Moreover, well-orchestrated timing allows harvests to be timed either to allow a little at a time to be harvested for daily use or marketing-which is useful for crops like lettuce-or to allow multiple large harvests for the purpose of preservation and storage.

Many crops are frost hardy, and second plantings will allow harvests to continue for as long as a month after the first fall frost, without using anything to extend the season. For example, two crops of broccoli or spinach can be raised in the same area as one crop, doubling production per unit area.

Succession Planting

This is a technique for maximizing productivity of garden space by having a new crop ready to plant as soon as an earlier crop is harvested. An example is planting a second crop of broccoli in the same space where a first crop of broccoli was harvested at midsummer . Another example is sowing spinach early and then planting beans where the spinach used to be as soon as the spinach is harvested.

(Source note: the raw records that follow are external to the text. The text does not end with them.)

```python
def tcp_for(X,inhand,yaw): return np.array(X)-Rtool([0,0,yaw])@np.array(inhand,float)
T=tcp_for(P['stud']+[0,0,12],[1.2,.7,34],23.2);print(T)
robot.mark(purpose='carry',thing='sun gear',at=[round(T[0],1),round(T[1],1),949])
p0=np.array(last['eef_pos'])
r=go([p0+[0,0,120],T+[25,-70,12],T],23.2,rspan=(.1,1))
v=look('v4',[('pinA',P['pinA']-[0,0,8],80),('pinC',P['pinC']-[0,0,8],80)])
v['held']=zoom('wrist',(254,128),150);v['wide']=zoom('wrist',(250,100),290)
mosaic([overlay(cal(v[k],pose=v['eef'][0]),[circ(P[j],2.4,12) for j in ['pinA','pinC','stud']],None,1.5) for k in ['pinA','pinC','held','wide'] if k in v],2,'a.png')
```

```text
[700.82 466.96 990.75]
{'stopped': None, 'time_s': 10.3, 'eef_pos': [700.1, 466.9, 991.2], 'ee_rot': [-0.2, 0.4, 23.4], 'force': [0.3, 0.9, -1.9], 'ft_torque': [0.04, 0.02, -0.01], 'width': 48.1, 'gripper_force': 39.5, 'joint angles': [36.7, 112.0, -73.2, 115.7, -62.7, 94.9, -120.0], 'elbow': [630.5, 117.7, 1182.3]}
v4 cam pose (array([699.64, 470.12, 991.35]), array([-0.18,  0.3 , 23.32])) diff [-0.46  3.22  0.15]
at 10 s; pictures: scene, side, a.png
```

Crops that work well for the early planting in a succession are anything from the cabbage family, spinach, peas, radishes, turnips, beets, and onions from sets. ("Sets" are the miniature onions for planting that you can buy in a mesh bag at the garden center . They aren't the same as supermarket onions.) The foregoing crops are usually harvested no later than the middle of July. Crops that can be planted in mid-July for a late summer or fall harvest include bush beans, lettuce, spinach, carrots, turnips, beets, parsnips, and anything in the cabbage family.

Timed Planting

Timed planting means spreading out harvests by staggering the planting dates for a particular crop across a few weeks rather than planting it all at once. The result is a steady supply of a particular crop for market or a continual harvest that can be frozen, eaten, or canned in small sessions.

The easiest way to do this is to take the total number of plants intended for a given crop and divide it by three. Sow the first third on the first sowing date for that crop, the second third a week later , and the final third two weeks later . This will give the same total harvest as planting the whole crop at once but will spread out the harvest over a two-week period.

The next aspect of timed planting is replanting. Take carrots, for example; if carrots were planted in four sessions, each two weeks apart, when the first planting is harvested, that area can be replanted with more carrots so the space never sits idle. By the time the final crop of carrots is ready for harvest, you are only two weeks away from yet another first harvest.

Succession planting and timed planting both provide a little insurance so if serious weather hits early or late, there's still a harvest. All that you need to know to successfully use succession and/ or timed planting is the days to maturity for the crop under consideration and its frost hardiness.

Interplanting

Interplanting is used in two ways. It is used to give green manures a head start on the winter and to maximize the amount of food that can be harvested from a given area. Carefully chosen, interplanted crops can save on fertilizer as well, as when a nitrogen producer such as beans or clover is interplanted with a nitrogen consumer such as tomatoes or corn.

There are some practical considerations to interplanting, and chief among them are overcrowding and shade. Plants that require a lot of space or sunlight, such as tomatoes, could have difficulty if planted in an established stand of corn. If planted before the corn has germinated, the tomatoes would shade the seedlings. On the other hand, white clover works well with most plants, as do beans.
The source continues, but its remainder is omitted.